After months of taking a battering at the foreign exchange markets, this past week has seen the naira appreciate against the dollar from upwards of N500 to a dollar to N440 to a dollar, and the spread between the official and parallel exchange market rates reduce significantly.
This is largely due to the new policy of the Central Bank of Nigeria to provide direct additional funding to meet forex demands for personal and business travel, medical needs and school fees immediately.
It also achieves the objective of the policy, which was informed by a directive of the National Economic Council (NEC) to reduce the spreads between the official and parallel markets, most likely to disincentivize people involved in round-tripping by selling dollars obtained officially on the black market.
While the results of the policy are laudable, it is unlikely that it will be sustainable. It will not reduce demand for dollars and the spread is likely to widen again.
We are at this point because as revenue from crude oil sales have dropped drastically over the past two years, this administration has been insistent on not floating the naira against the advice of experts, both local and foreign.
As a result, the CBN has been dancing to its tune by trying ‘demand management’, cutting down the number of people accessing forex officially through the introduction of a list of 41 items for which importers cannot get cheap dollars. The end result is obvious – it has forced people to the parallel market and created such a wide difference between the official and black market price and allegations of a forex subsidy scam taking place.
The end results of the refusal to float the naira cannot be overemphasized: companies and manufacturers are starved of forex to import raw materials, leading to staff being laid off; foreign investors are staying away in order to avoid losing their investments, and the economy continues to lose overall as a result.

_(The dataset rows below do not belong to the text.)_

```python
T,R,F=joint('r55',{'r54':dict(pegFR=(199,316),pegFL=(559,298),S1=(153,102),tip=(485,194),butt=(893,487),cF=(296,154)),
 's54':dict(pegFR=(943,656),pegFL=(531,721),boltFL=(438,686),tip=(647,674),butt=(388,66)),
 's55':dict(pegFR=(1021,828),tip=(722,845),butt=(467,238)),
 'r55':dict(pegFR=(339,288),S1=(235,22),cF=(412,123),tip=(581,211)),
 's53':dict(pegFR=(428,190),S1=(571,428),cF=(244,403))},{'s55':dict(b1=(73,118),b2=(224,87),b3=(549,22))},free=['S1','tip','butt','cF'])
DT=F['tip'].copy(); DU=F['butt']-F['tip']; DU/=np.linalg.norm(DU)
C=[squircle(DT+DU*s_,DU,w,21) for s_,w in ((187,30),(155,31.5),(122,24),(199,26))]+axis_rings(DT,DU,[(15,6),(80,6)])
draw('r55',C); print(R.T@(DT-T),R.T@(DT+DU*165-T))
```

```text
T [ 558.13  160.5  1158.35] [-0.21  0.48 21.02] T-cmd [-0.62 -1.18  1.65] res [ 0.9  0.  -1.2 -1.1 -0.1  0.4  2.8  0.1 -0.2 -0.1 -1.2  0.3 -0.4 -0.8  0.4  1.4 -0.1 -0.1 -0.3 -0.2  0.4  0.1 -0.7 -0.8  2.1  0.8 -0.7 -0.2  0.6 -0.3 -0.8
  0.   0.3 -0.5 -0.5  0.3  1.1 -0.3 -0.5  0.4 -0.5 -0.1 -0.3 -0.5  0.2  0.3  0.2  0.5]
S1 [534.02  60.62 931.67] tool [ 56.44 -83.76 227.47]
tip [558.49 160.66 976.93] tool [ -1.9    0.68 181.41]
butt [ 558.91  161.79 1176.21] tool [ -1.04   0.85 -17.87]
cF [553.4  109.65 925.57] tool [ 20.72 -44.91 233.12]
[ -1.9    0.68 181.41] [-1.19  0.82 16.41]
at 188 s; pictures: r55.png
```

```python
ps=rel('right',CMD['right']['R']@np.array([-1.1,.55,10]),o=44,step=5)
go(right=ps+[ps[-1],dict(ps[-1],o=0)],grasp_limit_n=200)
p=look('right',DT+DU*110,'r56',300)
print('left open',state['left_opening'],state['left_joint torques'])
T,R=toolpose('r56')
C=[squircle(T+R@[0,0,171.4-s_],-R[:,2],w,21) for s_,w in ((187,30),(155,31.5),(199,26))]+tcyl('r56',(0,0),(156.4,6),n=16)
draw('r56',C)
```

This new p0licy is the latest in a string of moves by the CBN and the Federal Government to make forex more available and cheaper but without floating the naira. This is because all other policies have failed: banning importers of certain items from accessing forex officially, claiming to float the naira but not really floating it, directing banks to not sell forex to international money transfer organizations, and then instructing them how to allocate their forex. All of these have failed in making forex available and cheaper.
This is because the CBN is disregarding well-established laws of economics and trying to achieve this objective through the backdoor. Based on recent history, it is safe to say that this recent appreciation of the naira is only a temporary reprieve.
The CBN should stop trying to hide its head in the sand when it comes to knowing the solution to our monetary policy crisis and it should move ahead to genuinely float the naira.
On its own part, the Federal Government should throw its weight behind floating the currency, and then moving forward with the necessary reforms that will move our economy forward. Its continued insistence in not floating the naira is a primary reason that there is such a wide difference between official and parallel prices of the dollar and only makes it easier for people to engage in round-tripping.
The longer we refuse to do the necessary thing, the deeper we sink into this economic morass.